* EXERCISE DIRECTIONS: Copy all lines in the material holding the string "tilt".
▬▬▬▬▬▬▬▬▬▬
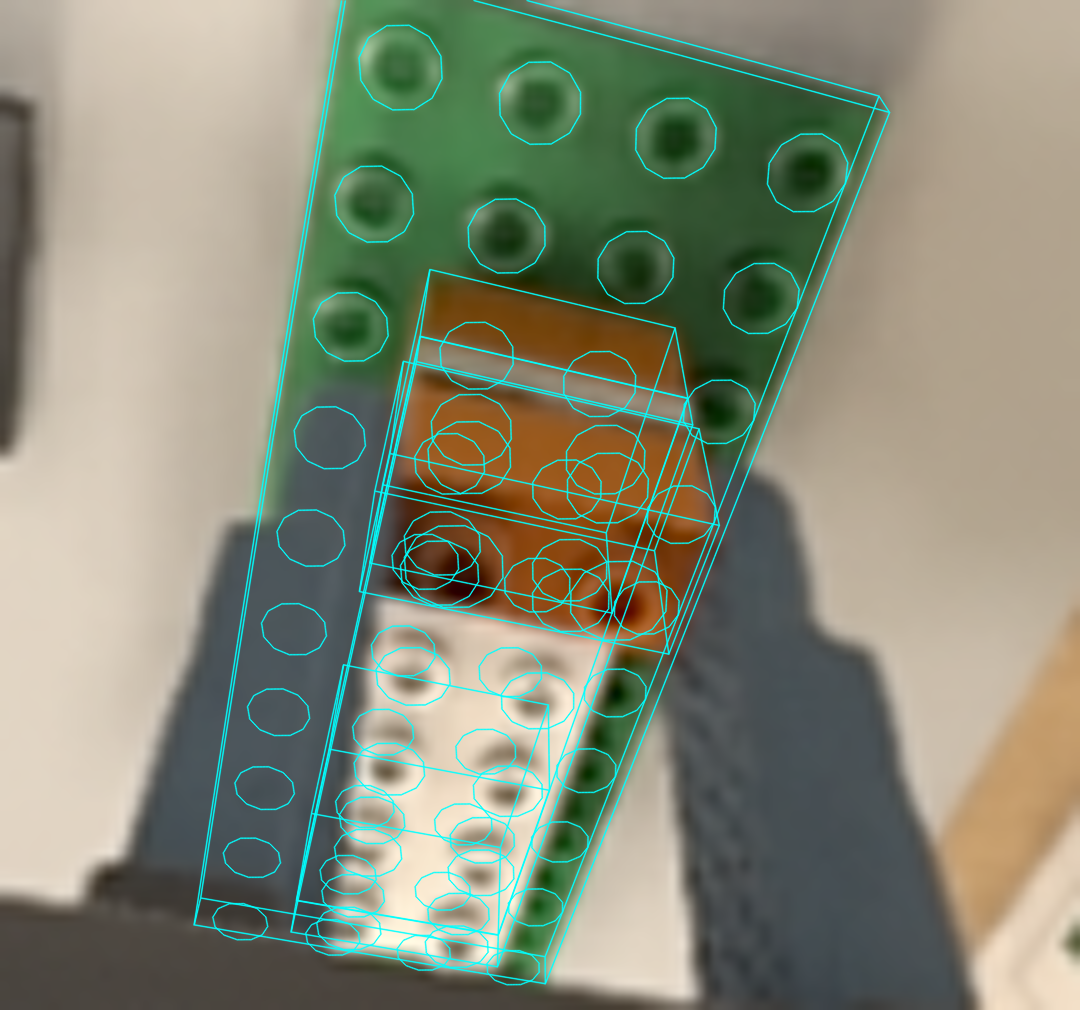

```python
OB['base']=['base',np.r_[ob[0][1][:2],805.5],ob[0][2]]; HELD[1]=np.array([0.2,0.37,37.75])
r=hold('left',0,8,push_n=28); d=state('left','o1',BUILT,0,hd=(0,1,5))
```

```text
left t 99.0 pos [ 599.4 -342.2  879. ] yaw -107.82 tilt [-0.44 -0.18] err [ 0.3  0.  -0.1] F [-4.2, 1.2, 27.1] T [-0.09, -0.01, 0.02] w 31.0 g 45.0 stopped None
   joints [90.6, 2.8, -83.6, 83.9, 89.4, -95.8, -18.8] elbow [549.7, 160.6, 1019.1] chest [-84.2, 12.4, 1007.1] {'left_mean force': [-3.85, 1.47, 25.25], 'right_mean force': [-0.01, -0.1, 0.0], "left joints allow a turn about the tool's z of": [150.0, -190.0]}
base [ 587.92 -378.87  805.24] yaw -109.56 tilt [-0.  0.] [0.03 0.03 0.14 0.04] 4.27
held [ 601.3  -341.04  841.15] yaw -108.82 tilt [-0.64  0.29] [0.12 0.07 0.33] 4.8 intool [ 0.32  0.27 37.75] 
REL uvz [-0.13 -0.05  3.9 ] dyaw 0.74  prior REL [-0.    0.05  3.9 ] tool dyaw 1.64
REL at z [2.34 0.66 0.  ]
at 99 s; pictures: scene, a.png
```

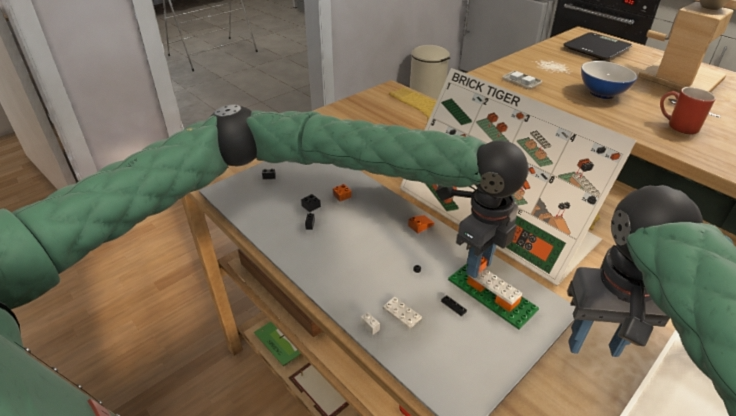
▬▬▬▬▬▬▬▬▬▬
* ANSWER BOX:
left t 99.0 pos [ 599.4 -342.2  879. ] yaw -107.82 tilt [-0.44 -0.18] err [ 0.3  0.  -0.1] F [-4.2, 1.2, 27.1] T [-0.09, -0.01, 0.02] w 31.0 g 45.0 stopped None
base [ 587.92 -378.87  805.24] yaw -109.56 tilt [-0.  0.] [0.03 0.03 0.14 0.04] 4.27
held [ 601.3  -341.04  841.15] yaw -108.82 tilt [-0.64  0.29] [0.12 0.07 0.33] 4.8 intool [ 0.32  0.27 37.75] 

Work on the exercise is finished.